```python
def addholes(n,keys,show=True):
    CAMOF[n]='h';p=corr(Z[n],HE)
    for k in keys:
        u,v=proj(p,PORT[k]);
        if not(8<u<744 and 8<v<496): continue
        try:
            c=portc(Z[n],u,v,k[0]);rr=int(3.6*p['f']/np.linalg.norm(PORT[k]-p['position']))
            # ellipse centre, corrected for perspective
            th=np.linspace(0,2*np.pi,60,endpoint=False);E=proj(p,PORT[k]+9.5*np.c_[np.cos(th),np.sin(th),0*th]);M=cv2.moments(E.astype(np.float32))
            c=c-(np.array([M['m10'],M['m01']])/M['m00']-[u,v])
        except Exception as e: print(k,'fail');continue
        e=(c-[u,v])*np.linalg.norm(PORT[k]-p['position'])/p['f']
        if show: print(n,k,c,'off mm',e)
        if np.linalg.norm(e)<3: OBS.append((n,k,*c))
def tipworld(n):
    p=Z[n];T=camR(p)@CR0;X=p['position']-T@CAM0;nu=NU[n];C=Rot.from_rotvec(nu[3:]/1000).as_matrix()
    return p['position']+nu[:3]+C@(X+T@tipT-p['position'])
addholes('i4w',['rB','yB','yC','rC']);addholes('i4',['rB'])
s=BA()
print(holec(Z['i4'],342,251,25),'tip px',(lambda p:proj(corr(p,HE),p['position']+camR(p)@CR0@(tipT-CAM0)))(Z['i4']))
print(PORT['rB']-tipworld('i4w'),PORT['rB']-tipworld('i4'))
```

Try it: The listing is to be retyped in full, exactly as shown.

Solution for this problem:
```python
def addholes(n,keys,show=True):
    CAMOF[n]='h';p=corr(Z[n],HE)
    for k in keys:
        u,v=proj(p,PORT[k]);
        if not(8<u<744 and 8<v<496): continue
        try:
            c=portc(Z[n],u,v,k[0]);rr=int(3.6*p['f']/np.linalg.norm(PORT[k]-p['position']))
            # ellipse centre, corrected for perspective
            th=np.linspace(0,2*np.pi,60,endpoint=False);E=proj(p,PORT[k]+9.5*np.c_[np.cos(th),np.sin(th),0*th]);M=cv2.moments(E.astype(np.float32))
            c=c-(np.array([M['m10'],M['m01']])/M['m00']-[u,v])
        except Exception as e: print(k,'fail');continue
        e=(c-[u,v])*np.linalg.norm(PORT[k]-p['position'])/p['f']
        if show: print(n,k,c,'off mm',e)
        if np.linalg.norm(e)<3: OBS.append((n,k,*c))
def tipworld(n):
    p=Z[n];T=camR(p)@CR0;X=p['position']-T@CAM0;nu=NU[n];C=Rot.from_rotvec(nu[3:]/1000).as_matrix()
    return p['position']+nu[:3]+C@(X+T@tipT-p['position'])
addholes('i4w',['rB','yB','yC','rC']);addholes('i4',['rB'])
s=BA()
print(holec(Z['i4'],342,251,25),'tip px',(lambda p:proj(corr(p,HE),p['position']+camR(p)@CR0@(tipT-CAM0)))(Z['i4']))
print(PORT['rB']-tipworld('i4w'),PORT['rB']-tipworld('i4'))
```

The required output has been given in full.